The chief of Iran's Revolutionary Guard on Monday accused the United States, Britain and Pakistan of having links with the Sunni militants responsible for a homicide bombing that killed five senior Guard commanders and 37 others.

"Behind this scene are the American and British intelligence apparatus and there will have to be retaliatory measures to punish them," Major General Mohammad Ali Jafari said, vowing a "crushing" response.

Iranian President Mahmoud Ahmadinejad said those behind Sunday's bombing are hiding across the border in Pakistan, and in a phone call with his Pakistani counterpart on Monday he demanded their arrest.

"The presence of terrorist elements in Pakistan is not justifiable and the Pakistani government needs to help arrest and punish the criminals as soon as possible," state TV quoted Ahmadinejad as telling Asif Ali Zardari.

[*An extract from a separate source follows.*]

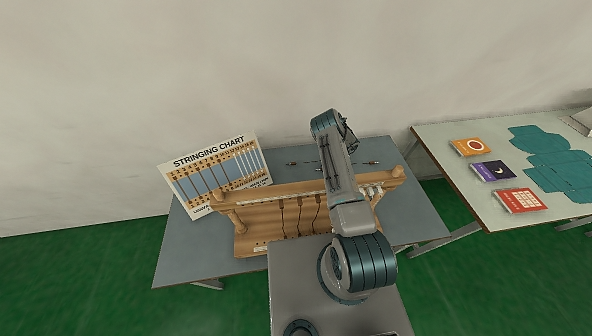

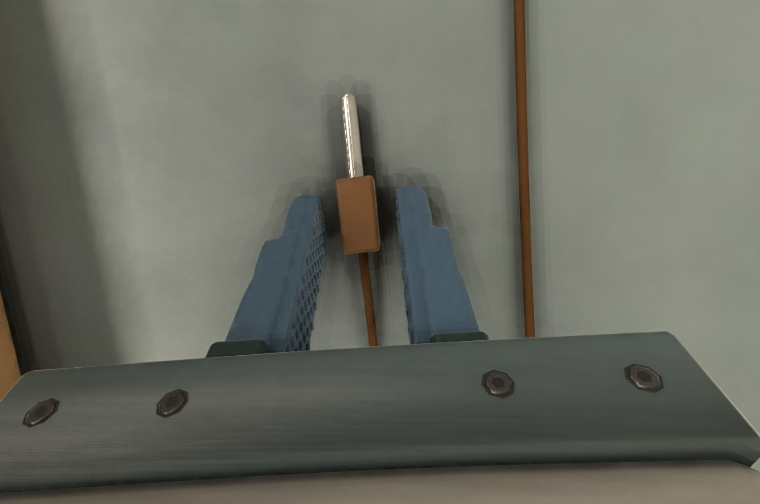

Earlier Monday, an Iranian military official went as far as to raise the prospect of a possible military offensive into Pakistan against the group blamed for the attack.

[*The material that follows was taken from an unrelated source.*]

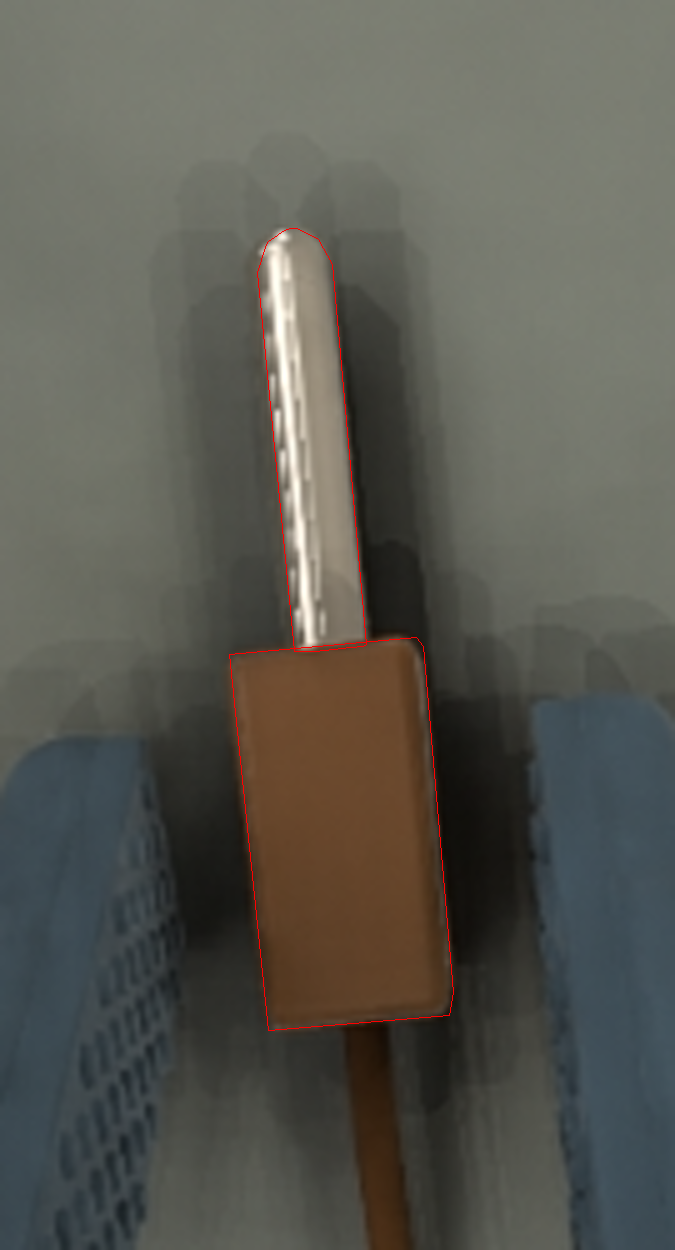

"There is even unanimity that these operations (could) take place in Pakistan territory," the ISNA news agency quoted MP Payman Forouzesh as saying.

The Sunni rebel group known as Jundallah, or Soldiers of God, has waged a low-level insurgency in Iran's southeast to protest what it says is the government's persecution of an ethnic minority there claimed responsibility for Sunday's attack. The claim was posted Monday on an Islamic Web site that usually publishes Al Qaeda statements. Its authenticity could not be verified.

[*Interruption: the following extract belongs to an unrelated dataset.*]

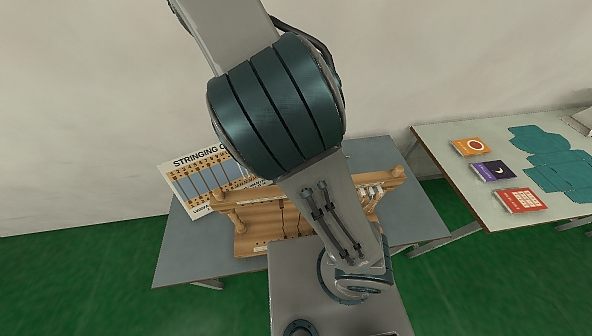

The official IRNA news agency said Sunday the dead included the deputy commander of the Guard's ground force, Gen. Noor Ali Shooshtari, as well as a chief provincial Guard commander for the area, Rajab Ali Mohammadzadeh. The other dead were Guard members or local tribal leaders. More than two dozen others were wounded, state radio reported.

The headquarters of Iran's armed forces blamed the bombing on "terrorists" backed by "the Great Satan America and its ally Britain," Fars News Agency said Sunday.

"Not in the distant future we will take revenge," Iran's statement read, according to Reuters. Iran's forces claim the country "will clear this region from terrorists and criminals."

"The global arrogance, with the provocation of its local mercenaries, targeted the meeting of the Guard with local tribal leaders," said the Guard statement read out on state TV.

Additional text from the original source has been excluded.